The CMOS battery is gone on my old PC, I have to reset the date and time after every unplug.

In your case just the time reset? Could be the start of a failing CMOS or a virus?
 
Could be the start of a failing CMOS or a virus?

I ran Avast just to check for a virus, and it is clean. Would a virus not mess up the clock generally and just reset the daylight saving time.

What is the CMOS and what other symptom might there be? Do I need to take any preventative action in the meantime?

Brendan
 
Thanks mathepac

So that is the most likely cause.

I am not really comfortable opening up my pc and messing around with motherboards. I can live with a wrong clock.

Could it cause any serious problems?

Brendan
 
The date was correct so it's not the CMOS battery. Likely just some quirk with your time/timezone/daylight saving settings. Just have a look at those.
 
When you send emails, what time/date appears when the chain-mail is printed? What time/date appears for emails being received in your Inbox listing?
 
The only problem with it not giving the correct time would be if you send something that might be needed at a future date to verify time. Other than that?
 
There is an option to manually set or reset the Date and Time on a computer, irrespective of operating system, whichever of the various flavours of Windoze, Linux, macOS it runs. There is also an option to automatically sync the date with a central server for each time-zone. Here is a set of instructions for yours and to keep it in sync with daylight saving time and so on.

http://www.computerhope.com/issues/ch000554.htm

@Brendan , rather than rooting around with the physical internals of batteries and motherboards, etc, can you leave your PC switched on or at least leave it attached to a "live" mains outlet, both of which will preserve the date and other settings.

If the CMOS battery dies, other settings would be lost too and the computer would boot into set-up mode, prompting for settings. I don't believe it's the CMOS battery is the problem.
 
When you send emails, what time/date appears when the chain-mail is printed? What time/date appears for emails being received in your Inbox listing?

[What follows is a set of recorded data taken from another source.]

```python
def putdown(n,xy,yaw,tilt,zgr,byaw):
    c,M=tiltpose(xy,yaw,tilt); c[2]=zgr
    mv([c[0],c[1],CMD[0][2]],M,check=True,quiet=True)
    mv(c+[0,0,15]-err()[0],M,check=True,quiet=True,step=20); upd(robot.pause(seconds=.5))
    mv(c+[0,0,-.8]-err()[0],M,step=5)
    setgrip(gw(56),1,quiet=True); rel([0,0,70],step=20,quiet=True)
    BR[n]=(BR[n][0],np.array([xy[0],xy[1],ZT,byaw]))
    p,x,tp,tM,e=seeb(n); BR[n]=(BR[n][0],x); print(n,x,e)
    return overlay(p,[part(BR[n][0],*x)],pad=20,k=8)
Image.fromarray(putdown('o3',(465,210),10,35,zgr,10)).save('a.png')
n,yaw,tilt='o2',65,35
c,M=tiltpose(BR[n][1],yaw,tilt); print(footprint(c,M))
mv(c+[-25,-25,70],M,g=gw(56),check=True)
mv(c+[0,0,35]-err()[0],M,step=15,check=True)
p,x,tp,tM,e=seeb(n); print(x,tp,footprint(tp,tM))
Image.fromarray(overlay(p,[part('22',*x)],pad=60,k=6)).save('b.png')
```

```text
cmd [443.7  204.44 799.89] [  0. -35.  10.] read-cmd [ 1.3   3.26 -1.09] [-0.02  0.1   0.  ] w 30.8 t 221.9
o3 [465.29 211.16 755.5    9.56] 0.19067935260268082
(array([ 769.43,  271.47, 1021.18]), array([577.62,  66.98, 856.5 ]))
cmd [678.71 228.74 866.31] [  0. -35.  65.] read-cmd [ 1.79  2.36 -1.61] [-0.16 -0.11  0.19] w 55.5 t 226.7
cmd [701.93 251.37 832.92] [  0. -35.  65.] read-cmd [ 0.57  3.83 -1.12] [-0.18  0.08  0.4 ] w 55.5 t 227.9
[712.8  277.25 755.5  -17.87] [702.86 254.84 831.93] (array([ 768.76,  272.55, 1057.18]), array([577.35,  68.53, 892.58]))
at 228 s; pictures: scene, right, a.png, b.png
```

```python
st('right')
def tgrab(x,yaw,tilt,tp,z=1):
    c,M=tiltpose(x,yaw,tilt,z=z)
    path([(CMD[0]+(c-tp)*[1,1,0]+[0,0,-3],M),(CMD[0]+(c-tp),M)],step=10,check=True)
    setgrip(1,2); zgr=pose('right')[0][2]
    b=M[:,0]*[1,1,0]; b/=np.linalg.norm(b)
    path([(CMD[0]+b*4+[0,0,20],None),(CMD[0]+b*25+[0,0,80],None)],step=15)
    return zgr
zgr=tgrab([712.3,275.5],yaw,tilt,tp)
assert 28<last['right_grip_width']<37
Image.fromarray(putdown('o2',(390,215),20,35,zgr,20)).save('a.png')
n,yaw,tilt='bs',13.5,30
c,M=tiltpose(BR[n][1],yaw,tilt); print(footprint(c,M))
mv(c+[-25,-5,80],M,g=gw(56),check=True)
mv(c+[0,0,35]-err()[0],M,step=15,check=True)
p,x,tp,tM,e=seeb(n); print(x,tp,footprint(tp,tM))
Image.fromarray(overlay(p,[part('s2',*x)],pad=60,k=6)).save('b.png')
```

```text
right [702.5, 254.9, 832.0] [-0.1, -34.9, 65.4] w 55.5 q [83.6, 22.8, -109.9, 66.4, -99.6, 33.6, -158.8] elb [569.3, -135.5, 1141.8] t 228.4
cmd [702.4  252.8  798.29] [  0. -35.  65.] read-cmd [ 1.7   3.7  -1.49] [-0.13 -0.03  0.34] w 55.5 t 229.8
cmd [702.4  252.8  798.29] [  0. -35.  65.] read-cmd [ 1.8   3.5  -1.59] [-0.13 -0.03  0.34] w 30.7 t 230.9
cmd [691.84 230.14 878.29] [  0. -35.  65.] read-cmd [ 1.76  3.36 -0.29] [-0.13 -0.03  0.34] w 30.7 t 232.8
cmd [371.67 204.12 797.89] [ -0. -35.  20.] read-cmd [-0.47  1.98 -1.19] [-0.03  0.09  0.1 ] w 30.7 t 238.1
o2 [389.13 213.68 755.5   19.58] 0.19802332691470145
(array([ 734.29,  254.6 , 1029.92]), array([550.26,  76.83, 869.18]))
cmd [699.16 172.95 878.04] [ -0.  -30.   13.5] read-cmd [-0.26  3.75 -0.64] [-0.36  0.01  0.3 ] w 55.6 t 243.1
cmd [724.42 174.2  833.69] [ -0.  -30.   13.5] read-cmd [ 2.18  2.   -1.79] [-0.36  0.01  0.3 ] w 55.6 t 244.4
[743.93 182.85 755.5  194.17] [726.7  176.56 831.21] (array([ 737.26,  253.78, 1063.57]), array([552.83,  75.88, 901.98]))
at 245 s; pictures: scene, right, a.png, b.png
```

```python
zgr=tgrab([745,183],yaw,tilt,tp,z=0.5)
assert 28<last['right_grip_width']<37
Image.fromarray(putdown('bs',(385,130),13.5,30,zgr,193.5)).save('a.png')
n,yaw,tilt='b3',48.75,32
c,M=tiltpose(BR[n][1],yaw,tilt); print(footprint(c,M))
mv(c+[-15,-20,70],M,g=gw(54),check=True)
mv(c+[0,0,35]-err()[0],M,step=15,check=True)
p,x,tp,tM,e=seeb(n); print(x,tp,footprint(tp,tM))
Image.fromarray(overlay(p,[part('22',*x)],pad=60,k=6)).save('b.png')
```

I clicked on it earlier and the clock seemed to be showing the right time.
I rebooted my pc and it has been correct since.

The time on emails sent and received seems to be correct.

Brendan
 
My PC has done the same thing today, jumped forward one hour. There were some updates yesterday, AVG and Windows, perhaps this affected the clock.
 
Windows 10? If so maybe go into Settings -> Time & Language -> and turn off setting Time/Time Zone/daylight saving automatically, instead setting the time manually (check that the Time Zone is set to Dublin (UTC+00:00). This should work around the likely cause highlighted by Leo.